The Rational Optimist_ How Prosperity Evolves - Matt Ridley [123]
Intellectual property?
Perhaps property is the answer. Inventors will not invent unless they can keep at least some of the proceeds of their inventions. After all, somebody will not invest time and effort in planting a crop in his field if he cannot expect to harvest it and keep the profit for himself – a fact Stalin, Mao and Robert Mugabe learned the hard way – so surely nobody will invest time and effort in developing a new tool or building a new kind of organisation if he cannot keep at least some of the rewards for himself.
Yet intellectual property is very different from real property, because it is useless if you keep it to yourself. The abstract concept can be infinitely shared. This creates an apparent dilemma for those who would encourage inventors. People get rich by selling each other things (and services), not ideas. Manufacture the best bicycles and you profit handsomely; come up with the idea of the bicycle and you get nothing because it is soon copied. If innovators are people who make ideas, rather than things, how can they profit from them? Does society need to invent a special mechanism to surround new ideas with fences, to make them more like houses and fields? If so, how are ideas to spread?
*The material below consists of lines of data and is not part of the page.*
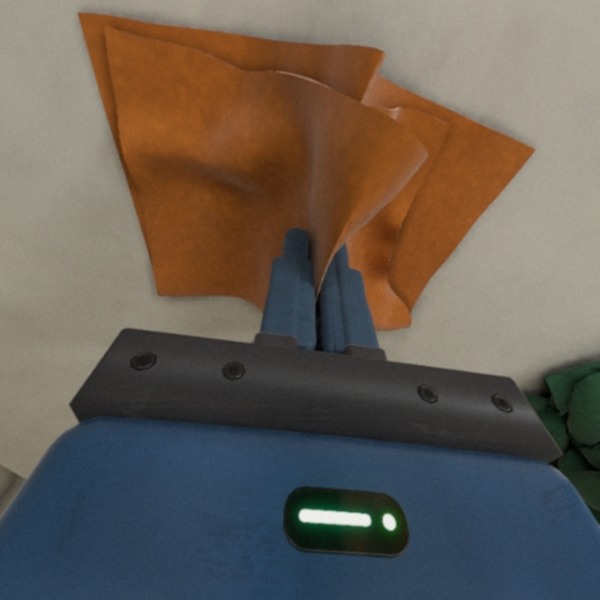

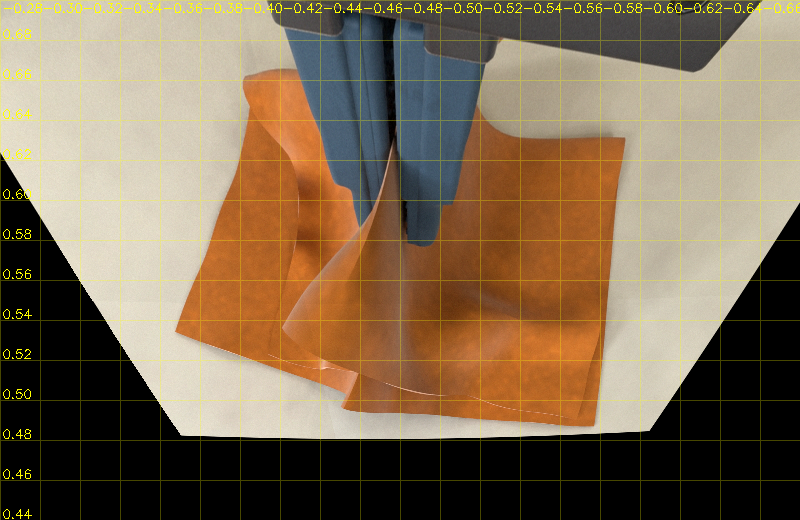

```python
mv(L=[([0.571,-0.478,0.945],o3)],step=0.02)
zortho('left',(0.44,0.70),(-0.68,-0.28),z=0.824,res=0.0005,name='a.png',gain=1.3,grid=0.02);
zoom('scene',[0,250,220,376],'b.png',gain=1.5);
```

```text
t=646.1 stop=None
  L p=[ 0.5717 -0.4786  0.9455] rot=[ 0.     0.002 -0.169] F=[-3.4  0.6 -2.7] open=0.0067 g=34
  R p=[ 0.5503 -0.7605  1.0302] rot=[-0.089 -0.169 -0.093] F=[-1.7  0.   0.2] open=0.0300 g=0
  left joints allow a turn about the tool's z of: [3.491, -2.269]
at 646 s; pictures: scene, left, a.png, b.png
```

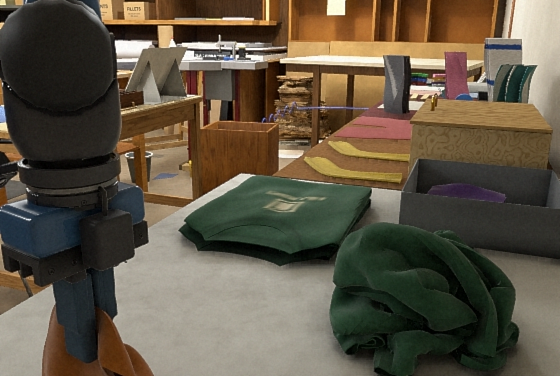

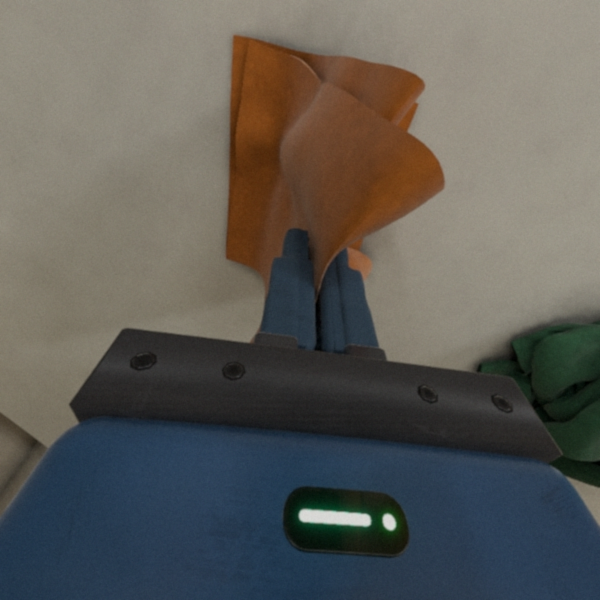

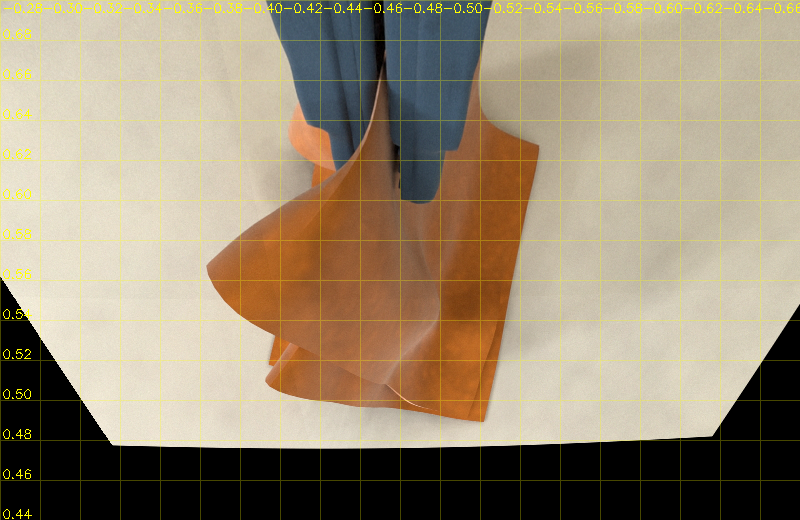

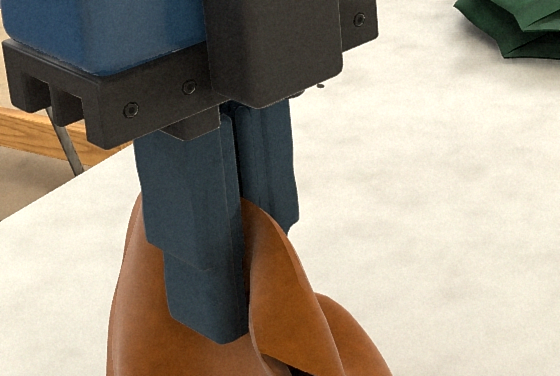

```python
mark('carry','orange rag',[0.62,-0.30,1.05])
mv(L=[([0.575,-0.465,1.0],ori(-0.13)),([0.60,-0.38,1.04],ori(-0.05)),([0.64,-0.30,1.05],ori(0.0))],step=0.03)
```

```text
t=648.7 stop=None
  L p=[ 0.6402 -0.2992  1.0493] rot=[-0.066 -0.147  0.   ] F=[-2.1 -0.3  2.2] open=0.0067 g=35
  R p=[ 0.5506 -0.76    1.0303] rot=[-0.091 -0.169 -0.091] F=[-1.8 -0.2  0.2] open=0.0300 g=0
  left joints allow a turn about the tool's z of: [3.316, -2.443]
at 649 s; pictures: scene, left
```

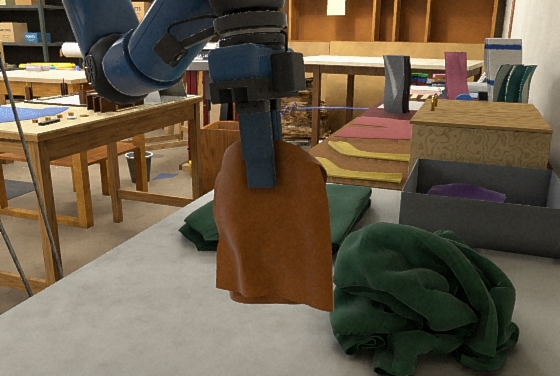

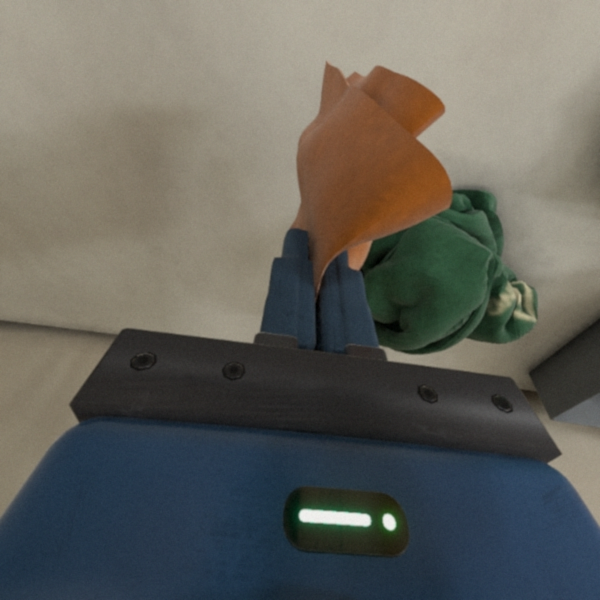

There are several ways to turn ideas into property. You can keep the recipe secret, as John Pemberton did for Coca-Cola in 1886. This works well where it is hard for rivals to ‘reverse-engineer’ your secrets by dismantling your products. Machinery, by contrast, betrays its secrets too easily. The British pioneers of industrial textile manufacture largely failed in their attempts to use trade secrecy laws to protect themselves. Though customs officers searched foreigners’ possessions for plans of machinery, New Englanders like Francis Cabot Lowell sauntered innocently about the mills of Lancashire and Scotland ostensibly for his health while frantically memorising the details of Cartwright power looms, which he promptly copied on his return to Massachusetts. The dye industry relied mostly on secrecy till the 1860s when analytical chemistry reached the point where rivals could find out how dyes were made; it then turned to patents.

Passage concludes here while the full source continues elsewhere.